The hero of Brian M. Wiprud's Feelers has an unusual occupation—sorting through the houses of dead people.
Are there really “feelers”?
Yeah, they're listed in the phone book under “Home Contents Removal”—I gave them the name “feelers.” Sometimes they just clear out junk, or sometimes they find antiques, but what they're really looking for is the cash that old people tend to hide—especially people who went through the Depression. I met some feelers at antique fairs in Pennsylvania. They had great anecdotes, like one house they'd cleared out without finding anything. Then, at the dump, a mattress burst, and suddenly there was money everywhere, everyone snatching money out of the air.
So you heard this and thought “What a great place to start a story”?
What I thought was, instead of a little money, what if my protagonist, Morty Martinez, found a lot of money?

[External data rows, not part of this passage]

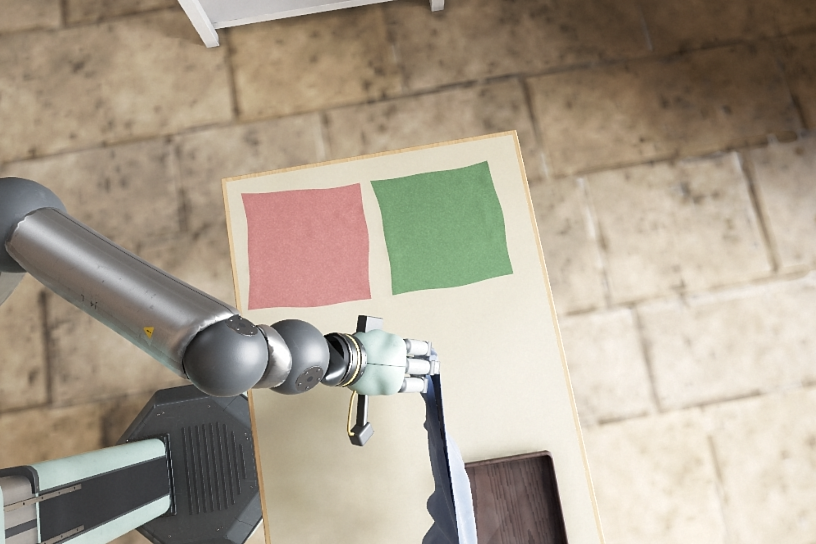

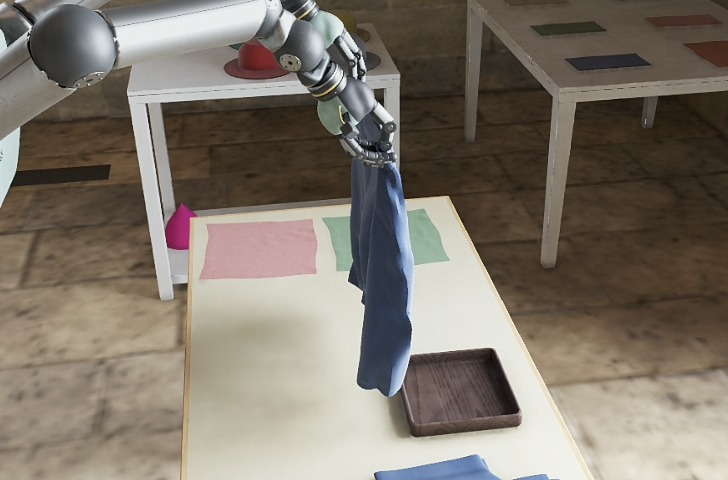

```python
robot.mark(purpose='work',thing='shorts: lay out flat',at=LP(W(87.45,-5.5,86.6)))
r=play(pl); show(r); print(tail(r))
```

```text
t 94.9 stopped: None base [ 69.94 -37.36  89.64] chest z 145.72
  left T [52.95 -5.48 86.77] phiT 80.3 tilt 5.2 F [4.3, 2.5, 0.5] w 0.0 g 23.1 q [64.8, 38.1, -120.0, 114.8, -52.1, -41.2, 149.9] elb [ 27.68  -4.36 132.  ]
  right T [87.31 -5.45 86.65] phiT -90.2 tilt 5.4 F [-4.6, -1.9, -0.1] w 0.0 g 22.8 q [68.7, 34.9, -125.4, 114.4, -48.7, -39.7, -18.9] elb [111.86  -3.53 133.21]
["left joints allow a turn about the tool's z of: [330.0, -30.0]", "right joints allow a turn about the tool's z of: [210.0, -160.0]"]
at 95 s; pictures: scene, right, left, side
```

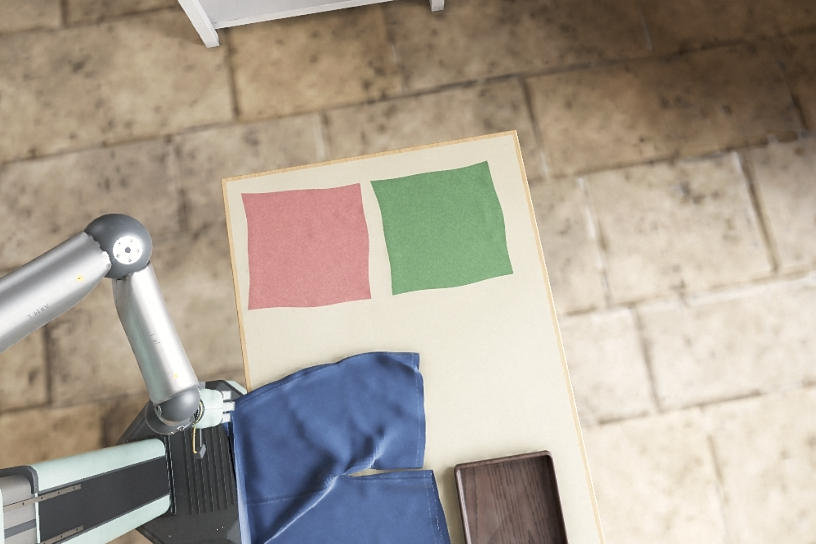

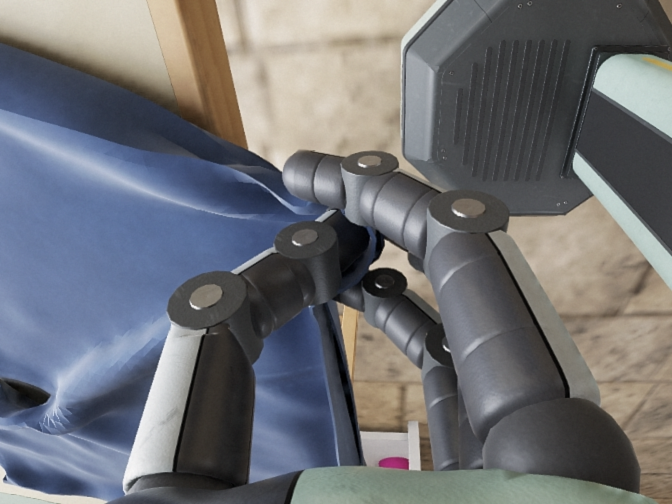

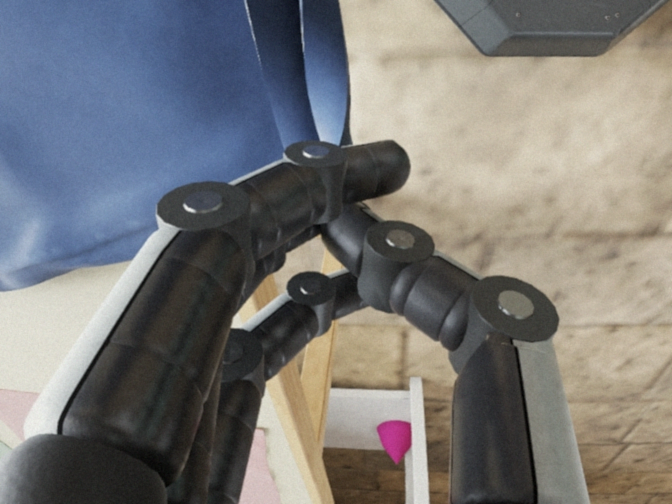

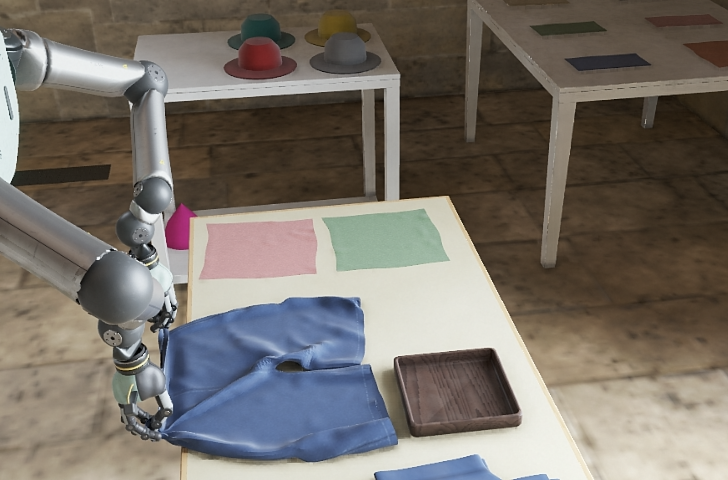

What would he do to hang on to it, especially when a real menace appears?
That menace being Danny, a stone cold killer who thinks the money is his?
It was fun to build up to the collision between Danny and Morty, how they keep missing each other just slightly so that the reader is sure that something awful will happen when they meet—then doing something unexpected when they do finally meet.
Besides writing about this unusual profession, you've done three books about what you describe as “Nick and Nora Charles with taxidermy.” Does this come out of personal experience?
Yes, I used to collect taxidermy, but not so much any more. All the spaces are full. Then there's maintenance. I collect mainly fish now because they're easier to take care of with a squirt of Lemon Pledge. With stuffed antelopes, for example, you sometimes get moths and you wind up having to put flea collars on them.
What about your own daytime job as a “manhole inspector,” tracing tunnels in underground Manhattan? Do you ever think that'd be a good basis for a book?
One of my earlier novels, Crooked, did use some of that background, but I deal with that subject all day and would rather write about something different.
What's next?
I'm doing several novels about Brooklyn, where I live. It's a fascinating place, the fourth largest city in the country. My own neighborhood is split between the people who've lived there all their lives and the gentry/hipsters who are moving in. The novel I just finished is called Buyback, about an insurance investigator who turns to art theft. Then the picture he's just stolen is stolen from him, while he's working for the insurance company to recover the picture he stole in the first place.